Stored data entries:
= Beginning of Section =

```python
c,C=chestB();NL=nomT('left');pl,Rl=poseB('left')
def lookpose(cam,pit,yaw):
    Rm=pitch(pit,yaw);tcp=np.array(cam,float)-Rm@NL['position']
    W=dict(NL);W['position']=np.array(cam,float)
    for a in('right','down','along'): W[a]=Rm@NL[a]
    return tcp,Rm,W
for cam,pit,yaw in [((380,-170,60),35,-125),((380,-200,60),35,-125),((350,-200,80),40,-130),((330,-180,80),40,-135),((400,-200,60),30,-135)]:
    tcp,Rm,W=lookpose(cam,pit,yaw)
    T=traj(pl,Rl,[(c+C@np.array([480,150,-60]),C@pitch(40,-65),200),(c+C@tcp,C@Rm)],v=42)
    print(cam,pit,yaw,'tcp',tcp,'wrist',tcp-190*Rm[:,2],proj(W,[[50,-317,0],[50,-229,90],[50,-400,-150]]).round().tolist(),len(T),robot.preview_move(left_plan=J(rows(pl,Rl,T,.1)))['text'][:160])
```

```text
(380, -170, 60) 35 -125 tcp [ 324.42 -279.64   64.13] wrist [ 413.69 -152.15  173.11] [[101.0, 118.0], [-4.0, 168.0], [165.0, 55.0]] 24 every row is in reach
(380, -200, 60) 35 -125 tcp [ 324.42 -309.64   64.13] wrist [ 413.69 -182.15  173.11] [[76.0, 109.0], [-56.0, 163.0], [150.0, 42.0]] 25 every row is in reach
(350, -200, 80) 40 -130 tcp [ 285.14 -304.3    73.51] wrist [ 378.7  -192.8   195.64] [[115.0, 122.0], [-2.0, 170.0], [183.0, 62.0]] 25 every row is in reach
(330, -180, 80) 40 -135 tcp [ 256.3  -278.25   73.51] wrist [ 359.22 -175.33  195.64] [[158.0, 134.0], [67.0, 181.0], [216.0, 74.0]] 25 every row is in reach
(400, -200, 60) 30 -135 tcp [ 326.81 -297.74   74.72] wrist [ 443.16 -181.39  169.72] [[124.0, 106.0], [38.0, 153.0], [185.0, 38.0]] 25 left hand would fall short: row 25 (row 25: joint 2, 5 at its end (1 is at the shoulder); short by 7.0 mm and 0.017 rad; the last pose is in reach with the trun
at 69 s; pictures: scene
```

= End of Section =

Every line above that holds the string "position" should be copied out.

    Rm=pitch(pit,yaw);tcp=np.array(cam,float)-Rm@NL['position']
    W=dict(NL);W['position']=np.array(cam,float)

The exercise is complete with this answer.